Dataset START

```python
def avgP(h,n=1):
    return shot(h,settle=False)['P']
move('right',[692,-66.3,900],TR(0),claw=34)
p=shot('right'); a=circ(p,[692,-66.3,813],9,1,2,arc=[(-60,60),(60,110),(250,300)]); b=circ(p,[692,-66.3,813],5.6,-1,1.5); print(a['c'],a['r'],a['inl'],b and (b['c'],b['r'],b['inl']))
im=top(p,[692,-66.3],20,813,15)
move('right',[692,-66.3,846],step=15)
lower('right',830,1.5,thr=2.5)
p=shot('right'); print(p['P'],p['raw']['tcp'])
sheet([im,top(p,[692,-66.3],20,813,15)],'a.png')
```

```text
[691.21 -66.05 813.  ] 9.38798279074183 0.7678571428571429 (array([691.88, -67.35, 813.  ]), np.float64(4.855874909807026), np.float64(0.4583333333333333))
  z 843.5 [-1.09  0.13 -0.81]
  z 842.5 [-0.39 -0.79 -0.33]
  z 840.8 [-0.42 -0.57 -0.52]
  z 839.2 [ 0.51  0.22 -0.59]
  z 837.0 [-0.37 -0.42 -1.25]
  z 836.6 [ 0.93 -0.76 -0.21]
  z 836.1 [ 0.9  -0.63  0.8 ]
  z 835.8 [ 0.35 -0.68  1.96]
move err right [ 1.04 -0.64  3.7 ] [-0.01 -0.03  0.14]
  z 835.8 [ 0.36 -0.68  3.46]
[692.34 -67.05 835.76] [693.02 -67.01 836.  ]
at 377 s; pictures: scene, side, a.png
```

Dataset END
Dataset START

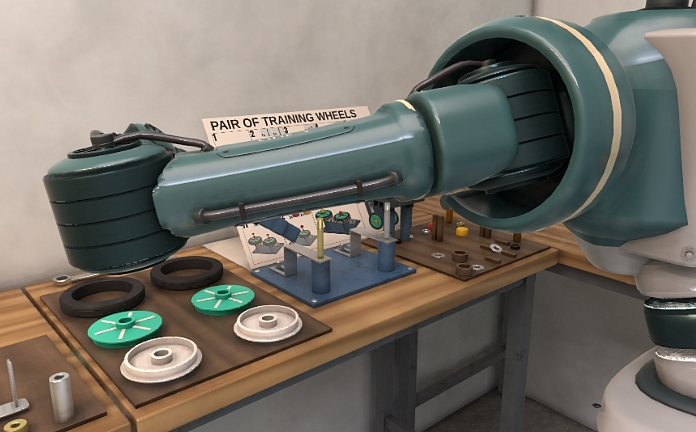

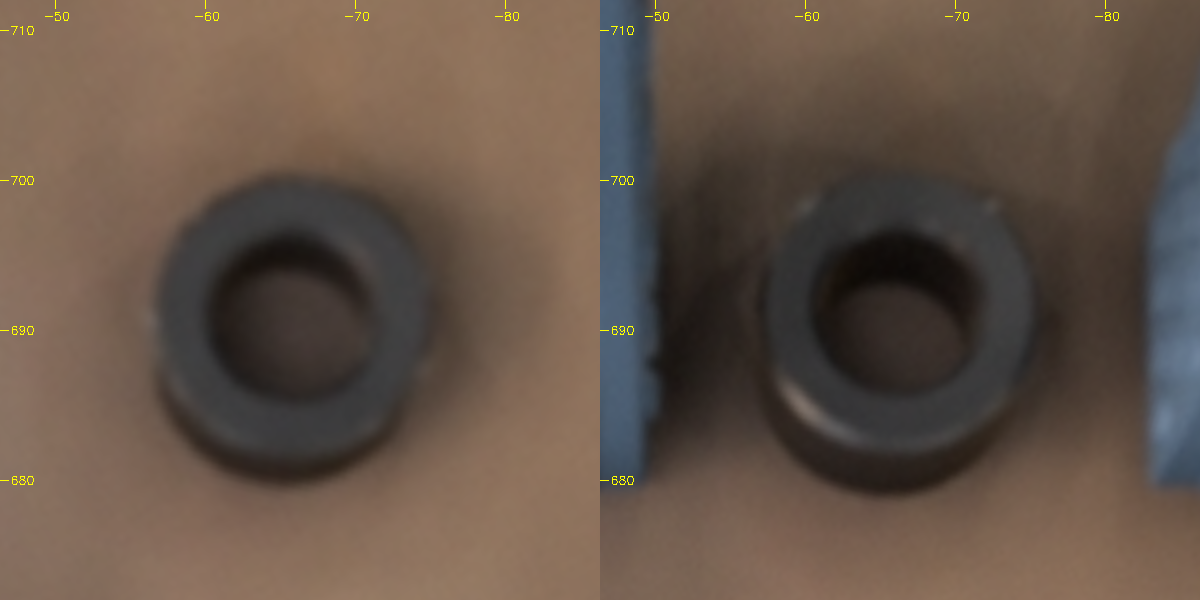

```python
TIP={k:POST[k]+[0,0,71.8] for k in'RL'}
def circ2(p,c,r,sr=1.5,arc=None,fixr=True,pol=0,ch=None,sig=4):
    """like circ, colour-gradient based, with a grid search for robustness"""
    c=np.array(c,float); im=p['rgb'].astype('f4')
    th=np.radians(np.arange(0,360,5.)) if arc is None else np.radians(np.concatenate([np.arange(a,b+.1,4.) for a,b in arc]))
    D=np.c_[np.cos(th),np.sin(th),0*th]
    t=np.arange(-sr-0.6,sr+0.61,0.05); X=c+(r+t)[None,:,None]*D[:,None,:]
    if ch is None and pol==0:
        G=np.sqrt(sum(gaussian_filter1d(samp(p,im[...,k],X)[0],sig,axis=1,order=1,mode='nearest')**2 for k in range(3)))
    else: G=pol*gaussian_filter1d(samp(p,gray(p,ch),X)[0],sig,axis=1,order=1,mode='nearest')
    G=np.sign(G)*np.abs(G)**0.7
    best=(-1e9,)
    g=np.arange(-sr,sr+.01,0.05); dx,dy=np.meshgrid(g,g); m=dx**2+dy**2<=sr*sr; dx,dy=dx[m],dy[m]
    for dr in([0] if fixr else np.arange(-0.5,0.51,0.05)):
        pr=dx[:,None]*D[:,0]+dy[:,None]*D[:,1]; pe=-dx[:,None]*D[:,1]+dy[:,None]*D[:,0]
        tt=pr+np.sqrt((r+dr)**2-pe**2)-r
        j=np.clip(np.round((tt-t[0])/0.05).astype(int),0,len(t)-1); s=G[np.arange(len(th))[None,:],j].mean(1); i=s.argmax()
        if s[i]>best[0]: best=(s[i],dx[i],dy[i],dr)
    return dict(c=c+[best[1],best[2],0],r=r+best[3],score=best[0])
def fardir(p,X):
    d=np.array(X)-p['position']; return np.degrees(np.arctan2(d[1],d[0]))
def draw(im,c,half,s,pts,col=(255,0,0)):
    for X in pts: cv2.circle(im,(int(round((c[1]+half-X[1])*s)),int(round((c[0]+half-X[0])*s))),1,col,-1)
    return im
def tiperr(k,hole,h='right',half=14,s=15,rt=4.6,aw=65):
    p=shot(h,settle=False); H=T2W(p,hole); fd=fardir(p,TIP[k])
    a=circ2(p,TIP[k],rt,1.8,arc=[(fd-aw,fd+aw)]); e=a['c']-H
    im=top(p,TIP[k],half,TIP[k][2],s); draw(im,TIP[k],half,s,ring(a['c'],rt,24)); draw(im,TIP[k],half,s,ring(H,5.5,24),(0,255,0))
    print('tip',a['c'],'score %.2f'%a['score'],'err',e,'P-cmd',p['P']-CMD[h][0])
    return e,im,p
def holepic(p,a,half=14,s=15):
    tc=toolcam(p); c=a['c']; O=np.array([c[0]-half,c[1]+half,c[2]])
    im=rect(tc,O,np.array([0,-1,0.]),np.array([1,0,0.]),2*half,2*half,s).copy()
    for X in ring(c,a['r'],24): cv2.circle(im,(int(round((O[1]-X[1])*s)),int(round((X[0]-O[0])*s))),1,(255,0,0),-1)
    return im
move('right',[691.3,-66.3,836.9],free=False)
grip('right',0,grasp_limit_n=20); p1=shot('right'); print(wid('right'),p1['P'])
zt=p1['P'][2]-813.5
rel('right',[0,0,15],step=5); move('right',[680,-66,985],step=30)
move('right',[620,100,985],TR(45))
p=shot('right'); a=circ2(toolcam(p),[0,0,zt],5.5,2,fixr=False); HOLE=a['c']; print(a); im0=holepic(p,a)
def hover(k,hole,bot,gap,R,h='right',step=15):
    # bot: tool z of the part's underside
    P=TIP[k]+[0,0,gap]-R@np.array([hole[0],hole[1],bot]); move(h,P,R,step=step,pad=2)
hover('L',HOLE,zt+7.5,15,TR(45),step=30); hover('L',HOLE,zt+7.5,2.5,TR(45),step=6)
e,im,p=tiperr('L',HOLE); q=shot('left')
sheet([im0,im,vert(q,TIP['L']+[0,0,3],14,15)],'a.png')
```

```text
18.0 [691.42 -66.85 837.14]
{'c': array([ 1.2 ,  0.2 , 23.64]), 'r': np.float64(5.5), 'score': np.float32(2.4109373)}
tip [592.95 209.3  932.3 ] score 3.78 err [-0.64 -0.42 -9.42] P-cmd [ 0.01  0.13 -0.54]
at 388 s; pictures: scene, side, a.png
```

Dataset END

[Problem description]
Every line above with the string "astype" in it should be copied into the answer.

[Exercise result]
    c=np.array(c,float); im=p['rgb'].astype('f4')
        j=np.clip(np.round((tt-t[0])/0.05).astype(int),0,len(t)-1); s=G[np.arange(len(th))[None,:],j].mean(1); i=s.argmax()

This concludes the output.